Edwin berjalan mendekati Mei dan memeluknya dari belakang,
"Kalo masih sakit nggak usah ke luar nggak papa, di sini aja," Mei membuka pelukan Edwin dan membalikkan badannya.
"Nggak papa, cuman makan kan, trus balik lagi?" tanya Mei. Edwin mengangguk. Meisya memakai celana jinsnya dan memakai kaos berlengan panjang. Lalu menyapu wajahnya dengan makeup tipis.

Mereka berjalan beriringan menuju buffet dan menemukan om Ben dan James di sana. Akhirnya mereka bergabung.

"Gimana om sudah sehat?" tanya Meisya menatap om Ben yang terlihat capek. Om Ben tersenyum ramah.
"Lumayan, besok om pulang Meisya, Edwin, oh iya, ini kado dari om untuk kalian," om Bem menyerahkan kotak kecil berwarna putih ke sisi Meisya.
"Bukalah, itu kunci apartemen, om membelikan yang lebih nyaman dari yang ditempati Meisya, meski Meisya tidak akan selamanya di Sydney, tapi karena kalian sudah menikah om pikir perlu tempat yang bagus untuk kalian tempati sebagai pasangan baru, kalian bisa menjualnya jika Mei menyelesaikan studynya," ujar om Ben sambil menatap Edwin dan Mei bergantian.8
"Makasih banyak om, kami nggak akan menjualnya, ini hadiah dari om," ujar Edwin.
"Tadi emang papa bingung Ed gimana caranya ngasi kadonya, karena papa nggak ingin ganggu kalian," ujar James yang melihat wajah Mei mulai merona.
Edwin tersenyum dan menggenggam jemari Meisya.

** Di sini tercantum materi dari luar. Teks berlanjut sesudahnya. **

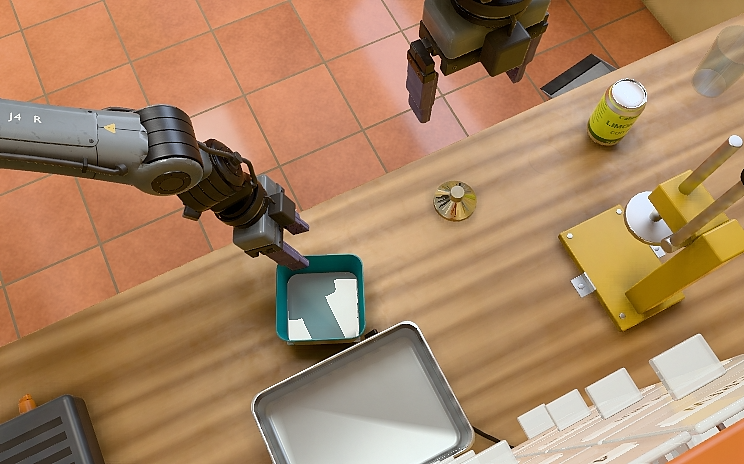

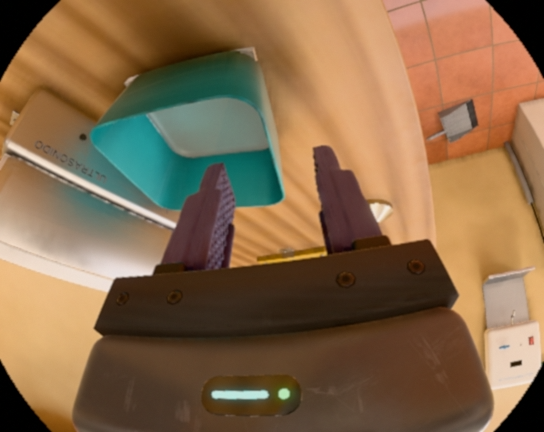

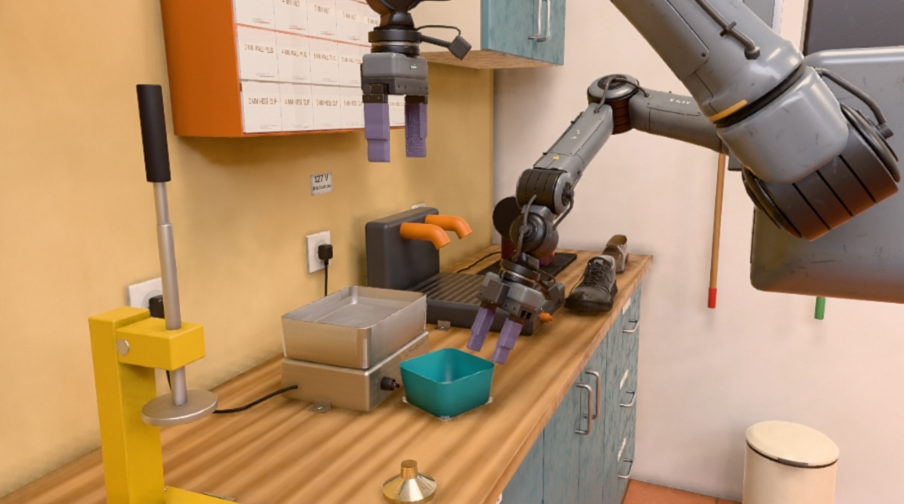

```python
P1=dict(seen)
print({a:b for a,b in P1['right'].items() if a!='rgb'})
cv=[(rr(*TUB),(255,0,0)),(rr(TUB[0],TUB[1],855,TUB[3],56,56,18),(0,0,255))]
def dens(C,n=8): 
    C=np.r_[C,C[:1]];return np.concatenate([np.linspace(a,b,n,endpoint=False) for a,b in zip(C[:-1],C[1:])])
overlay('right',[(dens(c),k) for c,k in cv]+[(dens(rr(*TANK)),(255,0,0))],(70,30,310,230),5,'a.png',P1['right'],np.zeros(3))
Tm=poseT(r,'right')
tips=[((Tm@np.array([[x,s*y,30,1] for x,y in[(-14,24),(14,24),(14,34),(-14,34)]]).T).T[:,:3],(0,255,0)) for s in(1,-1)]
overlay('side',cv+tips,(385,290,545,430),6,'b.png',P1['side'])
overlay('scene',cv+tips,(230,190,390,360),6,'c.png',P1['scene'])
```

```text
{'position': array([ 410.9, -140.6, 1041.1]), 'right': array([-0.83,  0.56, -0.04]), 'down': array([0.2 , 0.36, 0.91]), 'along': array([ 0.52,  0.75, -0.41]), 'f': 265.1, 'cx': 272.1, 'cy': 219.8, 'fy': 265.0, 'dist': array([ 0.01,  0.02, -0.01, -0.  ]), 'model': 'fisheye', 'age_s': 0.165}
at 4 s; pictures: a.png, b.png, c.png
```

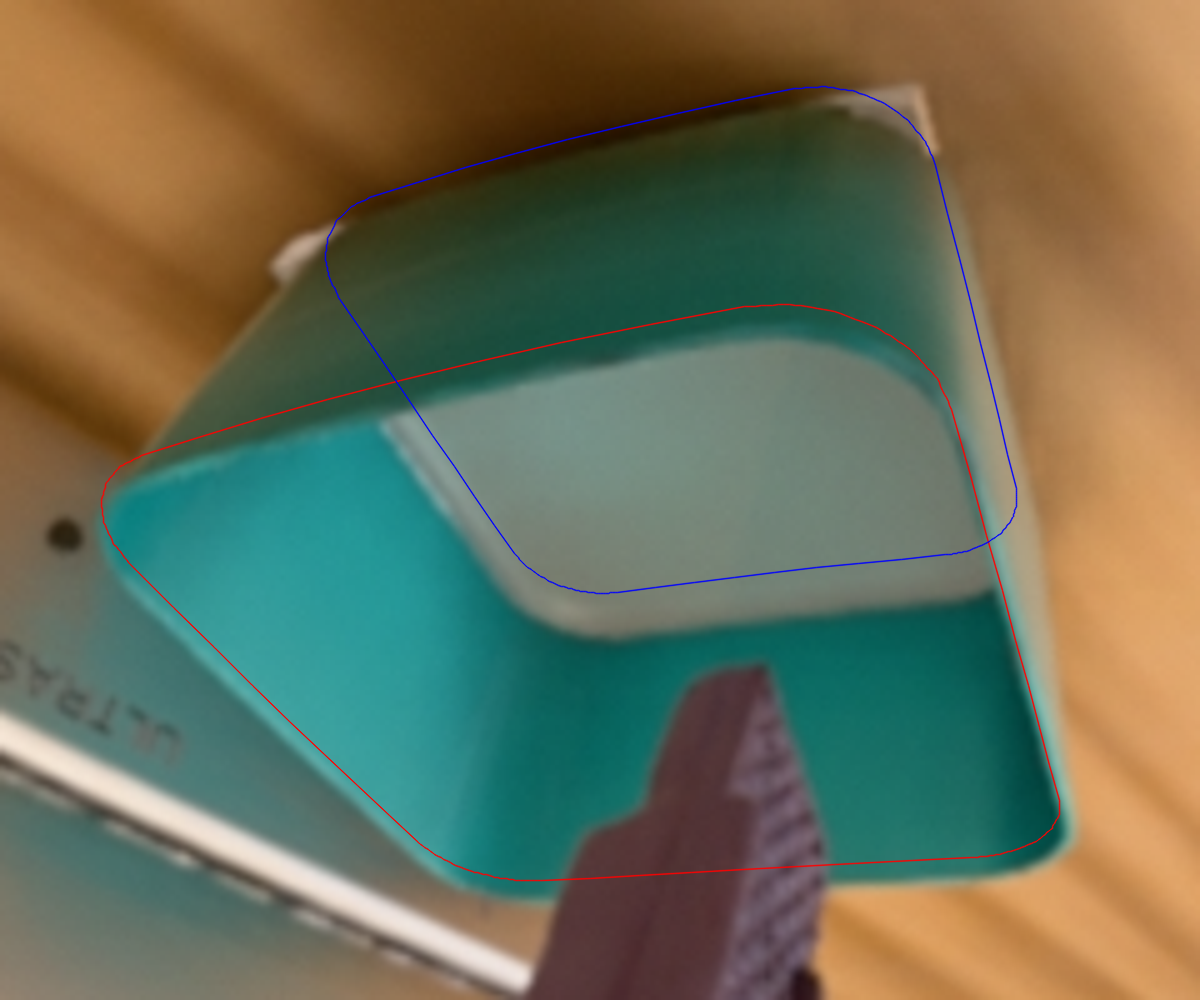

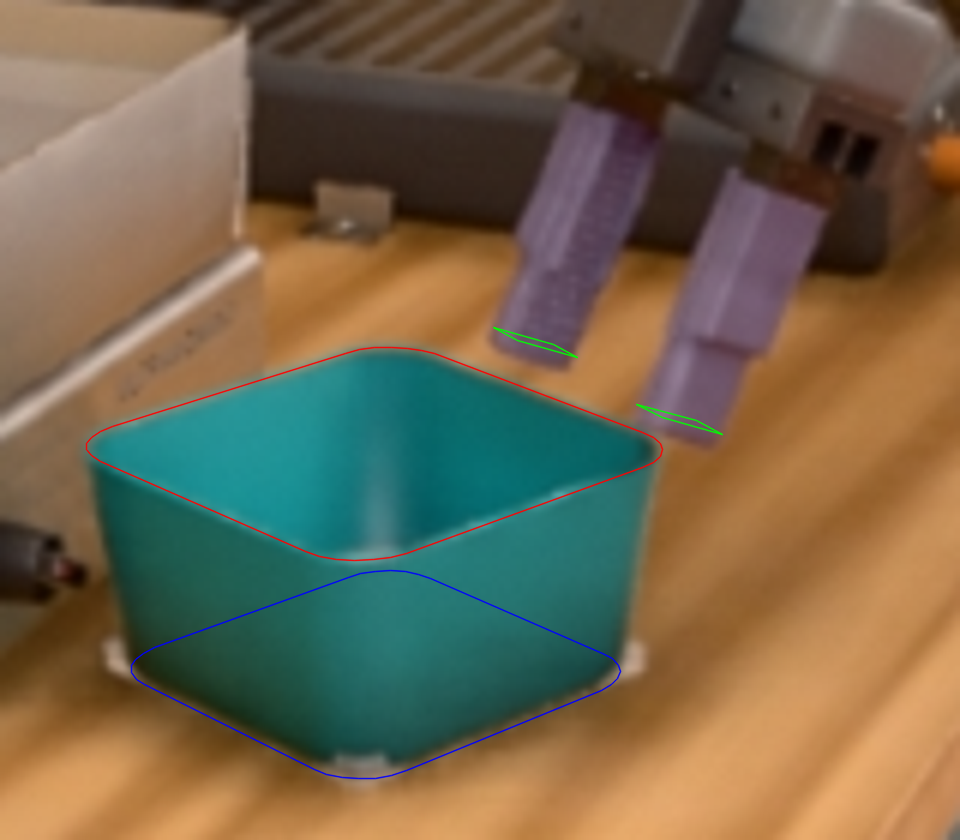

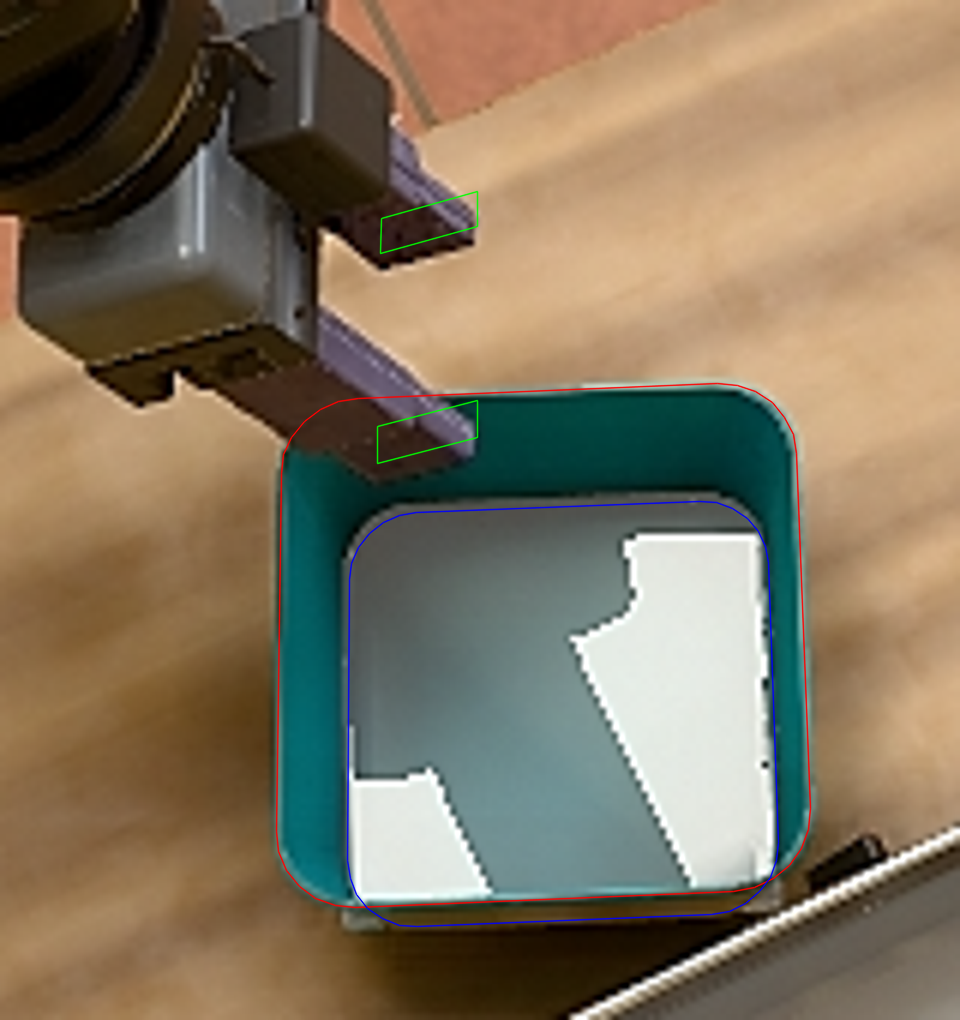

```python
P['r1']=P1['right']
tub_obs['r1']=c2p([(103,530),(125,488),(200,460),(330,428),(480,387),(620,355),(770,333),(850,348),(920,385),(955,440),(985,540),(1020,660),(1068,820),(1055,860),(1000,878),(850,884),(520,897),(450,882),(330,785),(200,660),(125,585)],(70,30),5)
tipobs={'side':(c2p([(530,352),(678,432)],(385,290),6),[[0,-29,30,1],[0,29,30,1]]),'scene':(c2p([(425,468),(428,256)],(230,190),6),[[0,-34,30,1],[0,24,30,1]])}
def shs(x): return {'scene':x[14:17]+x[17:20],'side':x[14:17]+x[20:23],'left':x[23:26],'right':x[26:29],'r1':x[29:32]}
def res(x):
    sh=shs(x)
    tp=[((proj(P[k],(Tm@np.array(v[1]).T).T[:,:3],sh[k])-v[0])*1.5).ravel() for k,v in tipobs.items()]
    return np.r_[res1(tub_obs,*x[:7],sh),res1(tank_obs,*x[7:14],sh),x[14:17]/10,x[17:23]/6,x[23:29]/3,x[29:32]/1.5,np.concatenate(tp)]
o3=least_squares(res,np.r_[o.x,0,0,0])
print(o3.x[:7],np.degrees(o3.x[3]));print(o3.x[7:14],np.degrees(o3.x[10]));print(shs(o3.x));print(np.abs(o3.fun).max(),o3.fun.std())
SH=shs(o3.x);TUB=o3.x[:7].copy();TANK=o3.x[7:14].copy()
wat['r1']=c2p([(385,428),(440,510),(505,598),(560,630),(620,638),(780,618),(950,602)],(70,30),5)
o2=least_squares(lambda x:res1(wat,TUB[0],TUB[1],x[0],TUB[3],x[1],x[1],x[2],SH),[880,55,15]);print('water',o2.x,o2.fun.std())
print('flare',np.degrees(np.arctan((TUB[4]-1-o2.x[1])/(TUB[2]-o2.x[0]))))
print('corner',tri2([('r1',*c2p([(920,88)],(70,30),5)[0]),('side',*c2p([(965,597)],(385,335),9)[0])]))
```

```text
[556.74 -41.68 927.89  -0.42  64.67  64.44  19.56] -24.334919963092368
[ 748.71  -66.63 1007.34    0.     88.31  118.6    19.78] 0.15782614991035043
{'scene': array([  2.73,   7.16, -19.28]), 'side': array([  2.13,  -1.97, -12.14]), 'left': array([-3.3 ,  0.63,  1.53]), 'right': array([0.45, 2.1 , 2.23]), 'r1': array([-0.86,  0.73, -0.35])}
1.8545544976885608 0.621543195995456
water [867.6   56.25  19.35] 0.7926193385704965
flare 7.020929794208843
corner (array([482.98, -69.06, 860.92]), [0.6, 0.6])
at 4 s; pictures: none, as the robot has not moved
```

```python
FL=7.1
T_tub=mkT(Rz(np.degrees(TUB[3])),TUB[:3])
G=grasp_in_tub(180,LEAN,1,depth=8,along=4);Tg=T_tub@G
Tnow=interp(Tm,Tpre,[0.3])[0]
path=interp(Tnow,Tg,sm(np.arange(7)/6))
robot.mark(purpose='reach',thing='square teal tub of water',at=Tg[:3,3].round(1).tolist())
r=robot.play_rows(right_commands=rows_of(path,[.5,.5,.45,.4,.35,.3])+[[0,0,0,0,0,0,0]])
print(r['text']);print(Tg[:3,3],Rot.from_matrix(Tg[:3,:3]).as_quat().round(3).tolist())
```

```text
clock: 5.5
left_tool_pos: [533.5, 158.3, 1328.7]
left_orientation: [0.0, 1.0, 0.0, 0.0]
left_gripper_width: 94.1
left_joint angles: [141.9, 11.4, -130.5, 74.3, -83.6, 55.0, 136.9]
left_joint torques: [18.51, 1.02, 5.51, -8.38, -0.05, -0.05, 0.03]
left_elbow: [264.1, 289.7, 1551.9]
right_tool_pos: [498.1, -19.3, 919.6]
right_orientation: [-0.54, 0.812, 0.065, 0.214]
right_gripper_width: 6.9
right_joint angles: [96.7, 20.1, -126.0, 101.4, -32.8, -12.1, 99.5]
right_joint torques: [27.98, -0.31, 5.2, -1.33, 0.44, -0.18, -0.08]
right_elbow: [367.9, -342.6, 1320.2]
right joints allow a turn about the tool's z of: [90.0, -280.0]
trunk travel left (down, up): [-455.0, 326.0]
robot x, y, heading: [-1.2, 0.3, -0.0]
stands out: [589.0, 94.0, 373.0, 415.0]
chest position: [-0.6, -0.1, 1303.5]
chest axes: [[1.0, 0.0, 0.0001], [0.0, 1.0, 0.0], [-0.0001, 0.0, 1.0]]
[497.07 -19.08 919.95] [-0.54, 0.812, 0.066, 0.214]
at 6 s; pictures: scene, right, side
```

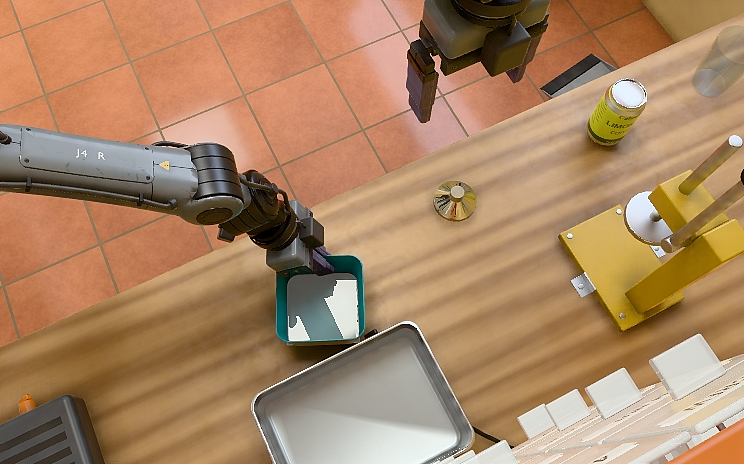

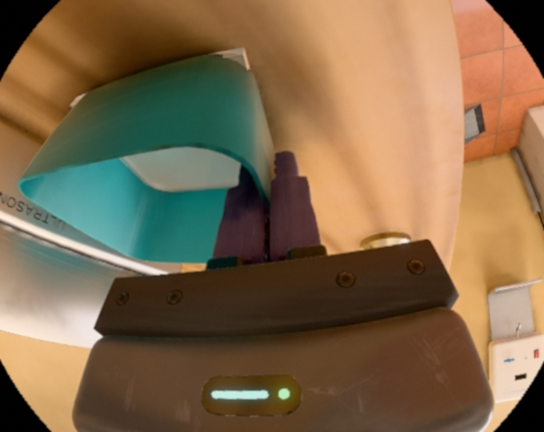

"Nggak papa sebenarnya kamu telpon aku James, kami dari tadi cuman tiduran kok," jawab Edwin yang memahami perubahan wajah Meisya yang terlihat malu.
"Makasih kadonya ya om, nggak akan kami jual meski aku ntar pindah ke Indonesia setahun lagi," ujar Mei menatap om Ben yang sejak tadi tersenyum melihat wajahnya.
"iya, terus terang om bingung juga mau ngasi apa, om carikan yang nyamanlah dan persiapan nanti jika Mei memiliki anak selama di Sydney," om Ben kembali tersenyum pada Meisya.

Mereka berempat makan, sesekali tampak James menatap wajah Meisya yang terlihat lelah, ada rasa sakit didadanya saat Edwin melayani Meisya makan dan perlakuan Edwin yang semakin mesra pada Meisya.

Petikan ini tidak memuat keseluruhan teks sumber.